Unions have prevailed in seven of 10 elections to represent private sector workers during 2020 regardless if the votes were cast in person or by mail due to the Covid-19 pandemic, according to a Bloomberg Law analysis of election results.
Unions have won 72.2% of the 313 mail-ballot elections and 70.5% of 329 manual elections tallied through Oct. 16. Those results are consistent with a union win rate of 71.9% for the representation elections conducted from 2015 to 2019.
Voter turnout was 69.1% for mail-ballot elections and 74.8% for in-person contests, the analysis of 2020 election results showed. Those figures are down from the 78.2% turnout for union elections from 2015 to 2019.
“Voter turnout has been low so far this year, but that’s understandable, given the logistical challenges brought on by the pandemic,” Bloomberg Law labor and employment analyst Robert Combs said. “What’s surprising is that these challenges haven’t affected one method of voting more than another, in terms of the outcome of the elections.”
The strikingly similar statistical outcomes for the two voting methods provides new context for the National Labor Relations Board’s recent willingness to indefinitely suspend mail-ballot elections in order to consider employer arguments that they should be held manually.
The Republican-controlled NLRB has halted seven mail-in votes since Aug. 25, while allowing five to move forward, including one election to oust a union. From early May to late August, the board had rejected at least 15 company requests to reconsider regional directors’ orders for mail-ballot elections because of the virus.
Delays tend to disadvantage union campaigns, slowing momentum and giving employers opportunities to chip away at support for the union, labor law academics said. Employers favor manual balloting, in part due to concerns about possible fraud from mail voting, management-side lawyers said.

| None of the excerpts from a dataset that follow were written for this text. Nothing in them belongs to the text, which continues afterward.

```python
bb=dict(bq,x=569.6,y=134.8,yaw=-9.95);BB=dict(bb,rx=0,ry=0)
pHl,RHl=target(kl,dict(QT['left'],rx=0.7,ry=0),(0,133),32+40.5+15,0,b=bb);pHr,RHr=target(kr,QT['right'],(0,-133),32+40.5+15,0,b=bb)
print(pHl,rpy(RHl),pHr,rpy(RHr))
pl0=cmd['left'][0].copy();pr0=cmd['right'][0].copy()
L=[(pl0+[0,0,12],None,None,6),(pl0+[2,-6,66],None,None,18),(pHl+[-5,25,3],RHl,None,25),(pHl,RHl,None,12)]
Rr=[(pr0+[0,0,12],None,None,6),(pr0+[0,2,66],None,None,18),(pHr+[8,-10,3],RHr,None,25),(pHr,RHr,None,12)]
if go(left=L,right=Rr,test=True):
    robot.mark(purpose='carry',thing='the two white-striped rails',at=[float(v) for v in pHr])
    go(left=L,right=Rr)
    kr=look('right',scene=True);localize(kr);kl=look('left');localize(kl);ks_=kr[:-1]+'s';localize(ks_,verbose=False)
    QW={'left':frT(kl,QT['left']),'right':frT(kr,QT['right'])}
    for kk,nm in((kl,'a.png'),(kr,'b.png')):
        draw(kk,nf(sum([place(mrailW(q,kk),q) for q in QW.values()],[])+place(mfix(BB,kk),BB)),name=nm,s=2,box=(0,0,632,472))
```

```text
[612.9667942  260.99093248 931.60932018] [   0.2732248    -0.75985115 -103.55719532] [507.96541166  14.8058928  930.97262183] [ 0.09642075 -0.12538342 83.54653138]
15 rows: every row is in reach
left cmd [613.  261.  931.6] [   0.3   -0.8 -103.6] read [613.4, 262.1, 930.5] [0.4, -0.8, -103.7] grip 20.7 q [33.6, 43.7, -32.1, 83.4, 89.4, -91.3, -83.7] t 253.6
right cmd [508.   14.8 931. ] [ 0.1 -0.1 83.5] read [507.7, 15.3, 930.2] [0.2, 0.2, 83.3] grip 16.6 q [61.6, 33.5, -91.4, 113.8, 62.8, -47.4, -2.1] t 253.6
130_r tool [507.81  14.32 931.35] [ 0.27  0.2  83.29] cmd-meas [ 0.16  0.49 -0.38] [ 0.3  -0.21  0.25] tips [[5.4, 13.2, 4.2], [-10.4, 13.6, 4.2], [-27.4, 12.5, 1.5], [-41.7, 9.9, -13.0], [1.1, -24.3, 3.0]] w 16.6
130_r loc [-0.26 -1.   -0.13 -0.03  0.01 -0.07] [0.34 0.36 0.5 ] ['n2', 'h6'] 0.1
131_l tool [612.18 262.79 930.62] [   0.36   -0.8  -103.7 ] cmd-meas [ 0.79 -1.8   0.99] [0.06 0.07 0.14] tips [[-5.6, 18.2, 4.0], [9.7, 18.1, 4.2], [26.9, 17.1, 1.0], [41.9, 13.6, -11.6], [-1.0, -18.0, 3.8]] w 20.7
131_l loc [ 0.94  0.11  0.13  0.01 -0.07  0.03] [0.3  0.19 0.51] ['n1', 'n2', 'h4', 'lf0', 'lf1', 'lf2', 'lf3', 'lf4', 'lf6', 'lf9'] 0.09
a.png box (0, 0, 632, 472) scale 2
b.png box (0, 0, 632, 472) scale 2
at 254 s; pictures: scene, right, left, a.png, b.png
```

Concern About Delay, Fraud
The 2020 union election results show that the NLRB shouldn’t stop votes and leave parties waiting to find out how and when workers will cast their ballots, said Maneesh Sharma, the AFL-CIO’s associate general counsel. The statistics suggest that whatever issues about mail-ballot elections that worry the board don’t actually affect outcomes, he said.
But keeping a workplace in limbo amid the tensions that often arise before an election harms workers, unions, and employers, he said.
“Ultimately the worst thing the board can do is indefinitely delay the election,” Sharma said. “There’s a reason the board is supposed to expeditiously resolve these things.”
NLRB spokesman Edwin Egee declined to comment on whether the board considers the statistical similarities between mail and manual elections or the consequences of indefinite delay when it decides whether to halt mail-ballot elections.
The board orders don’t explain its reasoning aside from saying employer objections raised “substantial issues warranting review.”
Union preference for mail-ballot elections predates the pandemic, said Patrick Semmens, spokesman for the National Right to Work Foundation, a conservative advocacy group that litigates cases against unions.
“Union organizers may only care about the union win rate, but our concerns about mail in ballots are the opportunity for union pressure tactics and coercion that are greatly expanded by eliminating in-person, NLRB-supervised voting,” Semmens said.
Although the threat of coronavirus transmission may make it prudent to hold certain union elections by mail, the NLRB should seek to conduct elections in-person as soon as it’s safe to do so, said Maxford Nelsen, labor policy director for the Freedom Foundation, a conservative advocacy group.
Mail Elections Preferred
Despite the NLRB’s newfound skepticism about mail balloting, it remains the overwhelming method of choice for the agency’s regional directors in charge of approving elections during the pandemic.
Regional directors have ordered mail balloting in 39 of the 40 certification and decertification elections that they approved since the board paused its first mail-in vote in late August, according to a Bloomberg Law analysis. In at least six cases, regional directors called for mail voting even when the union agreed with the employer’s preference for manual elections.
Six of the seven mail-ballot elections that the NLRB halted remain pending. Ballots would have been sent out to workers in those contests but for the board’s intervention. The votes would have already been tallied in two of the six pending elections.
Ballots for nurses at Aspirus Keweenaw Hospital to join the Michigan Nurses Association would have been counted on Sept. 14. Votes for drivers at a Perdue Foods feed facility had been set to be counted Oct. 2.
One of the suspended elections moved forward because the union agreed to in-person voting to end the NLRB-imposed delay.
The ballots would have been mailed to workers at ClarkWestern Dietrich Building Systems’ steel frame plant in Connecticut on Sept. 16 and the vote on whether they’d join the United Steelworkers would have been counted Oct. 7. Instead, the workers voted in person on Thursday.